Washington, 30 June 1998 (RFE/RL) -- U.S. Agriculture department analysts say the absence of land reforms in Russia and Ukraine will keep farms in both countries less efficient and less productive into the next century.
In a report issued recently by the department's Economic Research Service, analysts William Liefert and David Sedik say that means Russia will have to continue importing grain beyond 2005 while Ukraine will barely be able to become a grain exporter by then.
The livestock industry in Russia should become somewhat more productive in the coming years, say the analysts, but the country's comparative disadvantage in meat production will continue due to high costs of production and processing. Russia will continue to have to import meat, at least half of it poultry, they say.
The U.S. agricultural analysts say the modest growth in agricultural productivity they forecast will be due mainly to farms using inputs -- fertilizers, machines, etc. -- more efficiently, an action that will be forced by their worsening financial condition.

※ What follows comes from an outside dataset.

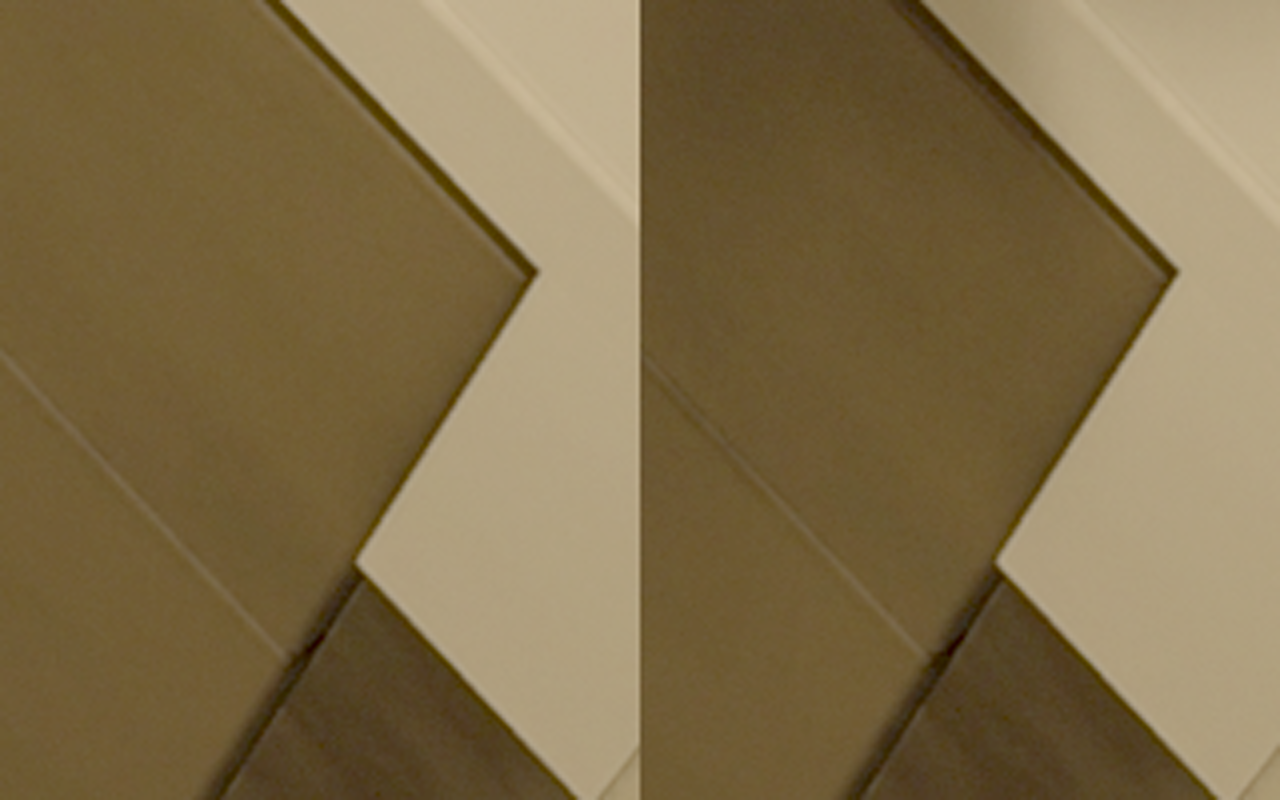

However, the analysts continue, farms in the two countries are not expected to make any substantial changes in the way production is organized and managed. "Major productivity growth requires institutional reform," say the analysts, reform that would fundamentally improve producers incentives to use everything more productively.
Their report says the absence of land markets in particular -- the ability to freely buy and sell land -- has hurt agriculture in both countries in three ways.

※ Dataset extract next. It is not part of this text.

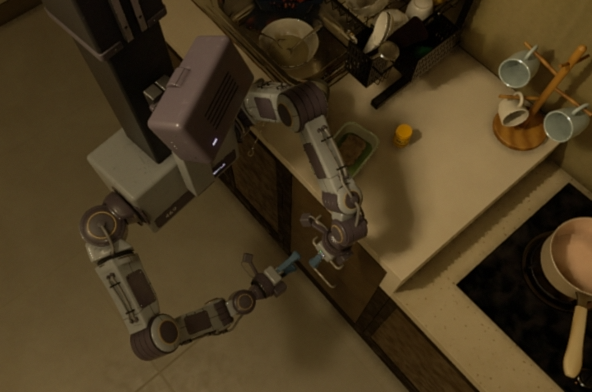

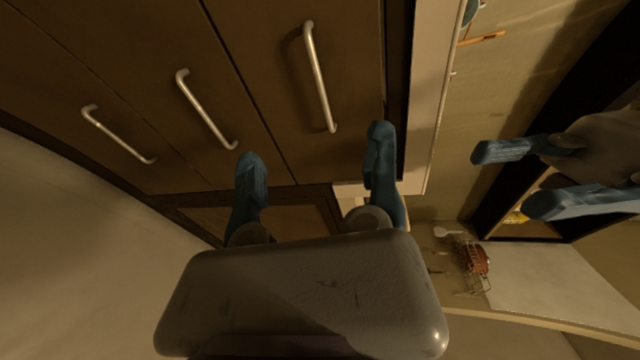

First, they say, without markets, land becomes a nearly free good for managers. It doesn't cost them anything, so they tend to overuse it as cultivation is pushed into low-yielding marginal land.
Secondly, the analysts say, without the ability to buy and sell land, the farm's primary asset -- it's land -- cannot function as collateral for loans to fund capital investment.
Thirdly, they say, without markets, land becomes virtually free for farms, but also "inalienable" -- meaning it can't be lost through the farmers' taking unnecessary risks. Because farmers don't risk losing their land, regardless of how unprofitable they might be, say the analysts, managers can pursue objectives other than productivity-raising cost minimization.
That means, they say, that farm managers can put keeping workers' jobs ahead of trying to make the farm profitable or efficient.
Lastly, they argue, the area devoted to crop growing remains much higher than if well-functioning land markets were created.
The analysts say they assume a rise in real growth in the general economies of both countries -- as measured by the GDP, or gross domestic product -- and that this will increase consumer demand and therefore the consumption of meat.
The anticipated productivity growth in Russian livestock operations will allow Russian domestic producers to satisfy most of this increasing demand by the year 2005, say the U.S. analysts. However, they add, some of the increased demand will have to be met by rising imports of meat. "This indicates that Russian productivity growth will be insufficient to make the country competitive in meat production vis-a-vis the world market," they say.
The analysts forecast Russia's grain imports to total about 2.5 million tons by 2005 while Ukraine is expected to export this same amount by then.
They say that domestic producers in both countries can increase their output only through competitiveness-enhancing productivity growth, but the "poor outlook" for institutional reform "weakens the prospects for high productivity growth."